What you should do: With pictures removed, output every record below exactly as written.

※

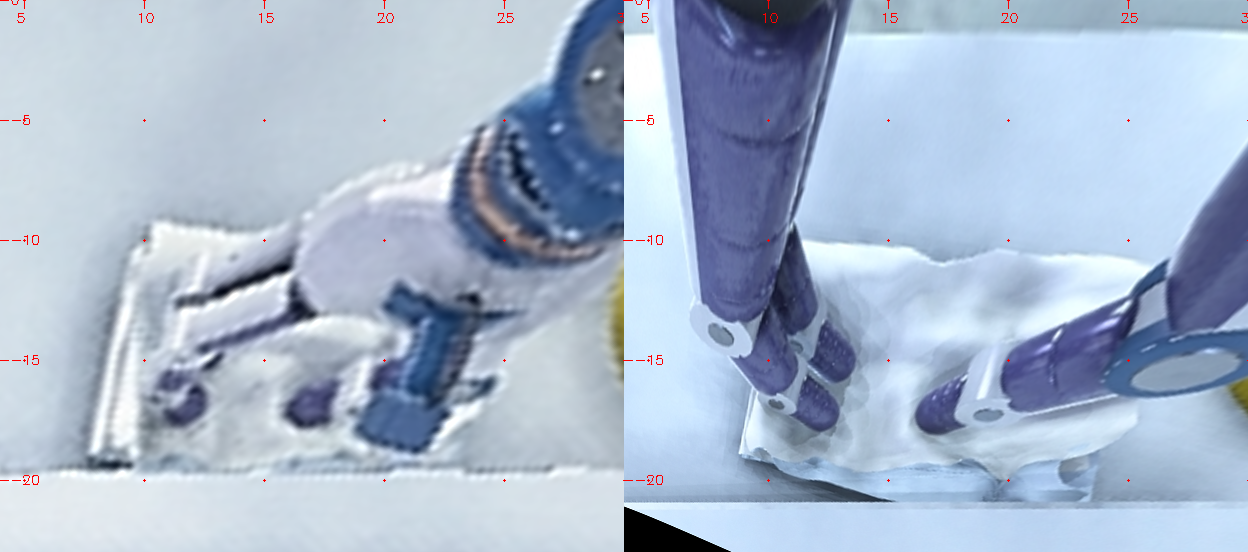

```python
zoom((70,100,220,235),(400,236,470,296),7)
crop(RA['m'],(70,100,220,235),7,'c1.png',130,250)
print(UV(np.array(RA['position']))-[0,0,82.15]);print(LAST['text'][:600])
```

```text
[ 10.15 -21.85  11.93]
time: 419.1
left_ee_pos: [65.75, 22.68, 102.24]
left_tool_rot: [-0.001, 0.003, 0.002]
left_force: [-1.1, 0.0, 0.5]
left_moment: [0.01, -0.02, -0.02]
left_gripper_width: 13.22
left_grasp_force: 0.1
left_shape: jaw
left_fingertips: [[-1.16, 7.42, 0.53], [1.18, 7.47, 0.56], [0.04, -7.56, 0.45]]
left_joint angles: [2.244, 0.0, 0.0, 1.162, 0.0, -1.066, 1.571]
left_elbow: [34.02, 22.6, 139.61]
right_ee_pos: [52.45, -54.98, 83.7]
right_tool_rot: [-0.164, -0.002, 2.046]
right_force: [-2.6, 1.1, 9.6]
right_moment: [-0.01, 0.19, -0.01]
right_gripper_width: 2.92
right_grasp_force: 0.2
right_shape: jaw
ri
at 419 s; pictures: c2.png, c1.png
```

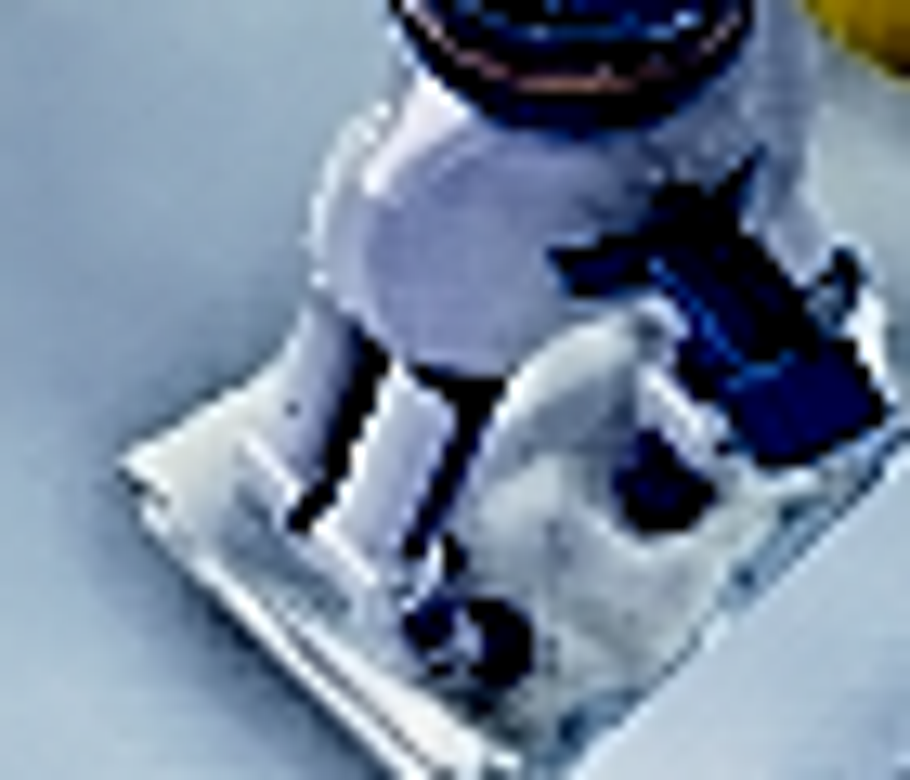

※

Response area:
```python
zoom((70,100,220,235),(400,236,470,296),7)
crop(RA['m'],(70,100,220,235),7,'c1.png',130,250)
print(UV(np.array(RA['position']))-[0,0,82.15]);print(LAST['text'][:600])
```

```text
[ 10.15 -21.85  11.93]
time: 419.1
left_ee_pos: [65.75, 22.68, 102.24]
left_tool_rot: [-0.001, 0.003, 0.002]
left_force: [-1.1, 0.0, 0.5]
left_moment: [0.01, -0.02, -0.02]
left_gripper_width: 13.22
left_grasp_force: 0.1
left_shape: jaw
left_fingertips: [[-1.16, 7.42, 0.53], [1.18, 7.47, 0.56], [0.04, -7.56, 0.45]]
left_joint angles: [2.244, 0.0, 0.0, 1.162, 0.0, -1.066, 1.571]
left_elbow: [34.02, 22.6, 139.61]
right_ee_pos: [52.45, -54.98, 83.7]
right_tool_rot: [-0.164, -0.002, 2.046]
right_force: [-2.6, 1.1, 9.6]
right_moment: [-0.01, 0.19, -0.01]
right_gripper_width: 2.92
right_grasp_force: 0.2
right_shape: jaw
ri
at 419 s; pictures: c2.png, c1.png
```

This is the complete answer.